Experience Design Consultant Laura Keller has an interesting column over on uxmatters. Drawing a comparison between the medical field and user experience design, Keller walks through an argument similar to those I’ve heard relevant to education in recent years.
In the ed sector, the argument is more about an approach to patient care as it could influence teacher practice. If, like doctors, teachers were to build a profile of practice that relies on a set of symptoms (indicators of learning), they would be able to design a treatment (teaching) that leads to improved health (learning). Such is the usual comparison of teaching and medical practice.
This, however, isn’t the overlap Keller is seeking to establish between experience design and medicine. Instead, she asks readers to play along with the following thought experiment:
Doctors and staff come in to see you and go out. They’re polite, but answer your questions curtly, and you don’t know exactly what’s going on. You wonder, What is wrong with me? What are they testing for? Will I be okay? When will I go home? When they discharge you and you’re ready to leave, the staff finally give you your diagnosis, along with written instructions explaining what you need to do.
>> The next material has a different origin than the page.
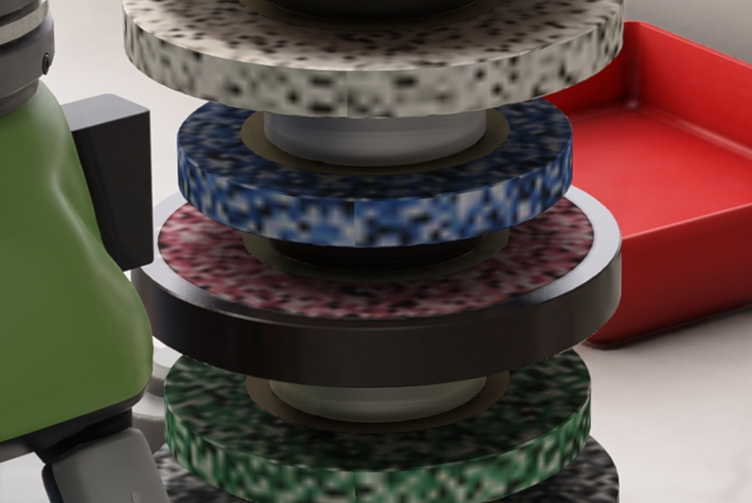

As the hospital staff proceed to treat other patients, they leave you to figure it out on your own, and you head home.
Keller, points out that this would (or at least should) be an inappropriate exchange that perhaps solves the problem in the short term, but opens the foor to a repeat development and does nothing to empower patients to own their own health and wellness.
She points to three possible approaches to improving client and consultant relationships:
- Client as team member
- Client as student
- Client as colleague
Ironically, Keller wraps her argument in a need for greater education of both patients and clients in working toward the improvement of these relationships.
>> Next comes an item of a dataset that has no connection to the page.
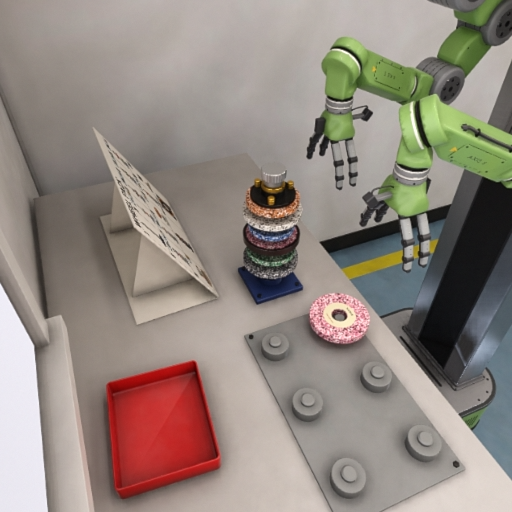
When we do school we think about teaching and learning, but we rarely think of educating our students as to what we are doing, why we are making the choices we are making, or helping them to learn to make choices on their own.
If anything, we will talk about data or explain our actions as preparing students for the next grade or school level or the more-distant-still work world.
While it might seem these reasons, this well-leveraged use of data, align with Keller’s suggested approaches, they do not.
Educating students in my English classroom toward building relations as team members, students, or colleagues meant walking through the choices I was making and hoping to help them make as readers, writers, speakers, and listeners.
It meant working with them as students of communication, letters, stories, and understanding. It did not mean working with them as students of studenthood. Saying things like, “You’re going to need this next year,” or having “data chats” with kids eliminates any last vestiges of the real world lingering in neo-modern classrooms.
I approach teaching English as a writer, reader, and thinker. While it took several years to choke back the teacher voice I thought I was supposed to have, I was eventually able to respond to students as a fellow writer, and talk to them about books as a fellow reader. When we discussed current events or the big ideas of life, it was as fellow travelers on the path to thinking more deeply.
While all of this is wrapped within my experience within a given discipline, it was also how I saw my colleagues in science, history, etc. approaching their practice as well.
There is overlap between education and the medical field. While a portion of it may lie within the role of diagnostician, the bigger, more exciting, more important portion lies in helping to be curious explainers of the world in which we live and through which we move.